Complaint filed against surgeons marketing trans surgery to teens on Instagram, posting gruesome photos

Photo: Unsplash/Katka Pavlickova
Photo: Unsplash/Katka Pavlickova

A coalition of parents in Canada filed a complaint against a gender clinic and two of its surgeons who use gruesome photos in their marketing of transgender surgeries to young people on Instagram.

The complaint to the College of Physicians and Surgeons of Ontario highlights the McLean clinic in Mississauga and Drs. Hugh McLean and Giancarlo McEvenue, asking the organization to review the impact social media has on impressionable young minds and the standard of care applied to youth who self-identify as transgender.

The parent coalition that filed the complaint includes Canadian Gender Report, Parents of ROGD Kids, Canadian Women’s Sex-based Rights and GNC Centric.

"There is a several thousand percent increase in the number of youth seeking medical means to change their gender in Europe, Australia, and North America. In the past year, the Ministers of Health of the UK and Australia have ordered government inquiries to understand why the number of adolescents seeking gender transition is increasing so rapidly," the complaint notes.

"The exponentially increasing rates of youth presenting as gender dysphoric, combined with the increasing numbers of detransitioners emphasize the need to take a more cautious approach in terms of intervention until more research has been conducted."

Such detransitioners — individuals who once lived and identified as transgender or nonbinary — have become more visible in recent months as the experimental medicalization of gender has begun receiving more government scrutiny, court cases have been initiated, and young men and women who pursued that pathway but now regret doing so take to social media to speak about their experiences, detailing how their bodies were harmed.

"With more and more detransitioners coming forward, the medical community would be negligent if they don't take a closer look at what's going on. And I don't think the general public is aware of how experimental the treatment is and how much marketing and promotion is behind it," said Pamela Buffone, founder of the Canadian Gender Report, in an interview with The Christian Post Monday.

"What we can see is that there have been lots of stories of successful and happy transgender people in the media with their experiences depicted in highly positive and simplistic terms.
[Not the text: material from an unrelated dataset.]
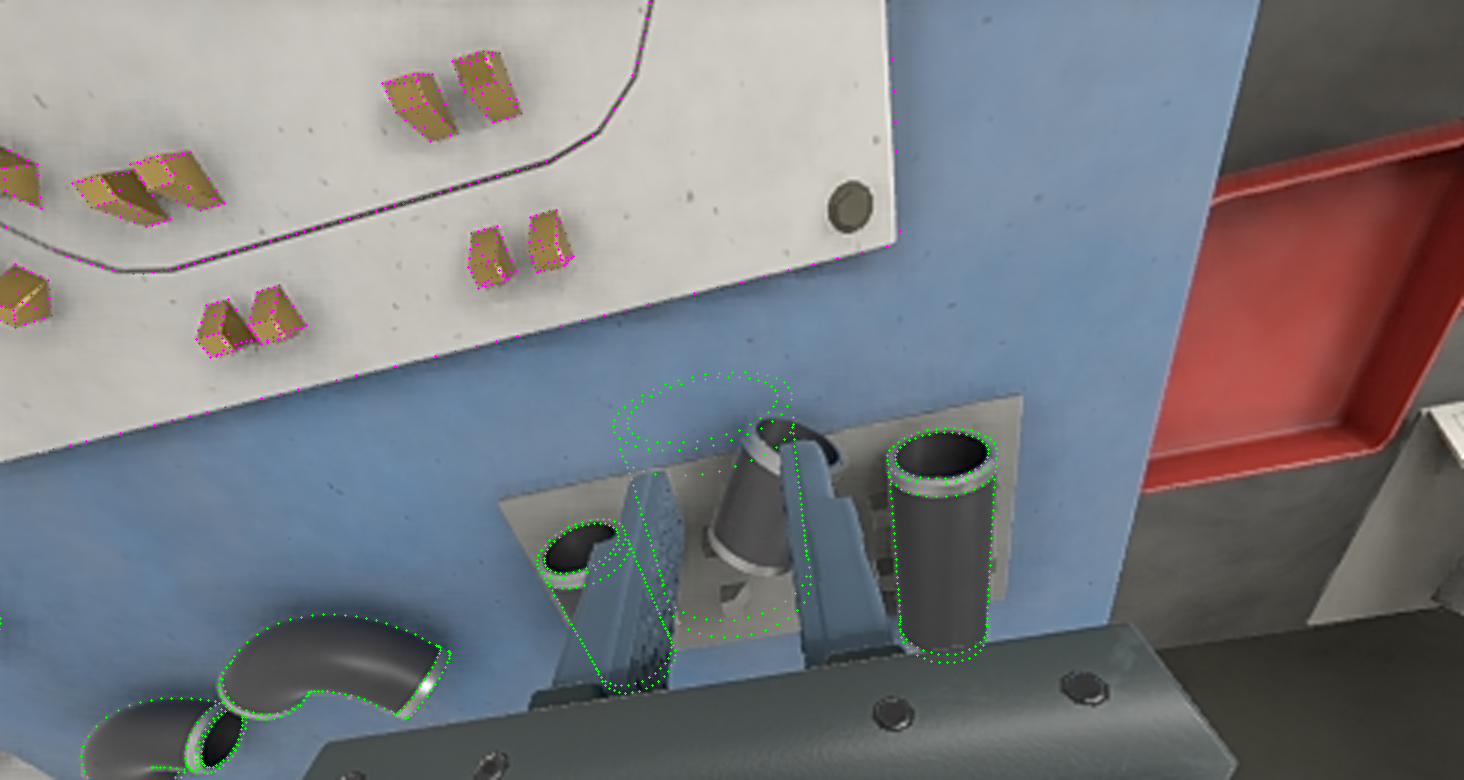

There is almost no discussion in the media about detransitioners although we are only starting to see this trend of young people expressing regret very recently."

Asked how the complaint originated, Buffone said that many parents of kids who have been affected by what is known as rapid-onset gender dysphoria (ROGD) have been monitoring McLean Clinic's social media activity for a while and noticed how the outfit has openly solicited business for female-to-male "gender-affirming" surgeries.

"It is obvious from the social media channels they use and the nature of their posts, that they’ve identified teenage and young adult women as their target market. Even their website URL is carefully crafted to leverage specific keywords so that their clinic will come up first in a Google search (, and their frequent blog posts are rich with targeted keywords to ensure their website will remain at the top of Google search results," Buffone explained.

"They’ve designed a marketing strategy around an extremely vulnerable group of young people and we filed the complaint to raise this issue to the College of Physicians and Surgeons so they can decide whether this is in breach of their professional standards."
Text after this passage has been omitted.